Median overall survival in PD-L1–positive patients was not reached with pembrolizumab vs 56.1 months with observation. Median overall survival in patients with PD-L1–negative disease was 43.8 months vs 36.7 months, respectively. “PD-L1 positivity using the CPS score was associated with a better prognosis but was not predictive for treatment efficacy. PD-L1 status should not be used to select patients for treatment,” she stated.

Dr. Apolo continued: “The result of this study is really important because it does emphasize there is a value to adding a checkpoint inhibitor after surgery in those patients who have very high–risk features (eg, large tumors, T3 or T4 tumors, persistent muscle-invasive disease after neoadjuvant chemotherapy, and positive lymph nodes).”

Unlike other trials in this setting, the AMBASSADOR trial allowed enrollment of patients with positive surgical margins. “This group of patients also benefited from the addition of pembrolizumab in the adjuvant setting; this was the first adjuvant study that allowed this patient group,” she added.

MORE INFORMATION

For more on the AMBASSADOR trial of adjuvant pembrolizumab in high-risk, muscle-invasive urothelial carcinoma, see a video with Andrea B. Apolo, MD, on The ASCO Post Newsreels at ascopost.com/videos.

Regarding safety, no unusual adverse events were reported in patients treated with pembrolizumab. “Pembrolizumab is easier to tolerate than chemotherapy, so the safety profile of pembrolizumab is very well known, because it is already approved in the metastatic setting for bladder cancer,” Dr. Apolo said. “As expected, there were common immune-related side effects, but nothing out of the ordinary.”

Grade 3 or higher adverse events were reported in 48.4% and 31.8% of patients in the pembrolizumab and observation arms, respectively.

“These results support pembrolizumab as a new therapeutic option for patients with muscle-invasive urothelial carcinoma at high risk of recurrence,” Dr. Apolo stated. “Nivolumab is now FDA approved [for this indication], and I think pembrolizumab has shown it is as active as nivolumab in this setting.… They both have similar disease-free survival activity,” she added. 

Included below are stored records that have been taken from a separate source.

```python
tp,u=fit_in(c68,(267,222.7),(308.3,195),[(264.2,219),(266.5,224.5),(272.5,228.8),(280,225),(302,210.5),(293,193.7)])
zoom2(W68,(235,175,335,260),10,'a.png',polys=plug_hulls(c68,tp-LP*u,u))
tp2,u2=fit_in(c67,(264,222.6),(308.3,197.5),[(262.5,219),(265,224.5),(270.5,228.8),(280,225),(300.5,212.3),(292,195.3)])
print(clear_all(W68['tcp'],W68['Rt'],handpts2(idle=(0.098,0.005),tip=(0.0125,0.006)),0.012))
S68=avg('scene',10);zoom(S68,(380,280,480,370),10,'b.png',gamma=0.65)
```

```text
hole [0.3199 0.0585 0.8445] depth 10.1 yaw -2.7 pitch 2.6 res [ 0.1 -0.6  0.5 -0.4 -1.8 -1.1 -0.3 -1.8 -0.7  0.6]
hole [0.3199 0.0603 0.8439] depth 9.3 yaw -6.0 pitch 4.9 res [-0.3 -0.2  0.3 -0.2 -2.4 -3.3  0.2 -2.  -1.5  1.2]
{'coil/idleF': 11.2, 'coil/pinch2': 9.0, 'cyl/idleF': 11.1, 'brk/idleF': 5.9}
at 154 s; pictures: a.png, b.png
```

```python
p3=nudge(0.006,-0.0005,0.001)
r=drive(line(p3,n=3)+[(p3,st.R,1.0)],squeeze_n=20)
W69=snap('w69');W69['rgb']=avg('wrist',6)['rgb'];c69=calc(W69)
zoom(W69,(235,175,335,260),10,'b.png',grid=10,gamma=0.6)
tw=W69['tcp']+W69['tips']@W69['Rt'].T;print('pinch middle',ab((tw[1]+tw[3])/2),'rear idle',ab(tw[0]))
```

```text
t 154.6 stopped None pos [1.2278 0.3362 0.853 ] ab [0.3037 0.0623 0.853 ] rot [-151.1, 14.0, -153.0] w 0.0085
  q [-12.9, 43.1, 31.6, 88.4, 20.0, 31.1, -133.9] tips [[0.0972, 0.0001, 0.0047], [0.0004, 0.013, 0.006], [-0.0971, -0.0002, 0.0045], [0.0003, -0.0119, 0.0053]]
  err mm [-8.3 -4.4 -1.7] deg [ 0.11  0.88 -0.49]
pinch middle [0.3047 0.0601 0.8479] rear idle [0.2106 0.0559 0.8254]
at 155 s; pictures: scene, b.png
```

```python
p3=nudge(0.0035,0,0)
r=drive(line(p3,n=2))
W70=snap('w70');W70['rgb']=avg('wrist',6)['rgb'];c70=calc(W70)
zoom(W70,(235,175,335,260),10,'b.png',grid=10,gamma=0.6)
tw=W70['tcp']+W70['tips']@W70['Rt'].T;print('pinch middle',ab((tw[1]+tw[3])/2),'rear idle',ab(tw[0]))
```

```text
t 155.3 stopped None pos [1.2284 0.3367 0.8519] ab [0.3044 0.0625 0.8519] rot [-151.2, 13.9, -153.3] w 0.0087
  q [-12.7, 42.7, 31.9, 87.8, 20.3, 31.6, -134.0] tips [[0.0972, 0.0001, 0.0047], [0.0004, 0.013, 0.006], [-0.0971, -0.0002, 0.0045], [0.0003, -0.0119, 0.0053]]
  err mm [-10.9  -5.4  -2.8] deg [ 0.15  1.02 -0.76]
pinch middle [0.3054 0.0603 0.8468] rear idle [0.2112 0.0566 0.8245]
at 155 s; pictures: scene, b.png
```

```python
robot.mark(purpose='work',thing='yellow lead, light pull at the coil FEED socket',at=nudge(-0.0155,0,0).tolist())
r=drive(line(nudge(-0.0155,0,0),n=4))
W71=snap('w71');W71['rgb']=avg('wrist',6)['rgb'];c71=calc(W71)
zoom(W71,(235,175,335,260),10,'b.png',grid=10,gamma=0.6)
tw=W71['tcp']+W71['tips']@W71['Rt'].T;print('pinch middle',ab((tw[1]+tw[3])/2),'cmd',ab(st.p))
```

DISCLOSURE: Dr. Apolo reported no conflicts of interest.

REFERENCES

1. Apolo AB, Ballman KV, Sonpavde GP, et al: AMBASSADOR Alliance A031501: Phase III randomized adjuvant study of pembrolizumab in muscle-invasive and locally advanced urothelial carcinoma vs observation. 2024 ASCO Genitourinary Cancers Symposium. Abstract LBA531. Presented January 26, 2024.

2. Bellmunt J, Hussain M, Gschwend JE, et al: Adjuvant atezolizumab versus observation in muscle-invasive urothelial carcinoma (IMvigor010): A multicentre, open-label, randomised, phase 3 trial. Lancet Oncol 22:525-537, 2021.

3. Bajorin DF, Witjes JA, Gschwend JE, et al: Adjuvant nivolumab versus placebo in muscle-invasive urothelial carcinoma. N Engl J Med 384:2102-2114, 2021.

 

EXPERT POINT OF VIEW

Invited discussant of the AMBASSADOR trial, Max R. Kates, MD, of Johns Hopkins Medicine, said nivolumab is currently the standard of care in the adjuvant setting for patients with persistent muscle-invasive urothelial cancer, patients with T3 or T4 bladder cancer, or those with lymph node–positive disease, after systemic therapy. Pembrolizumab has not been used in this setting previously, and the findings from the AMBASSADOR trial highlight the potential utility of this agent in high-risk muscle-invasive urothelial cancer.

Max R. Kates, MD

Max R. Kates, MD

Previous studies of adjuvant immune checkpoint inhibitors as adjuvant therapy for muscle-invasive urothelial cancer have had conflicting results: IMvigor010 of atezolizumab and CheckMate 274 of nivolumab. Dr. Kates said the findings from the AMBASSADOR study validate the findings of CheckMate 274, the first positive trial for an immune checkpoint inhibitor in the adjuvant setting.

“This trial likely tips the scale in providing further evidence that there is a clear, cogent rationale for giving adjuvant therapy in patients with high-risk muscle-invasive bladder cancer,” Dr. Kates concluded. 

DISCLOSURE: Dr. Kates reported financial relationships with Astellas Pharma, Genesis, Biotech Group, Merck, NanOlogy, Pacific Edge, and Photocure.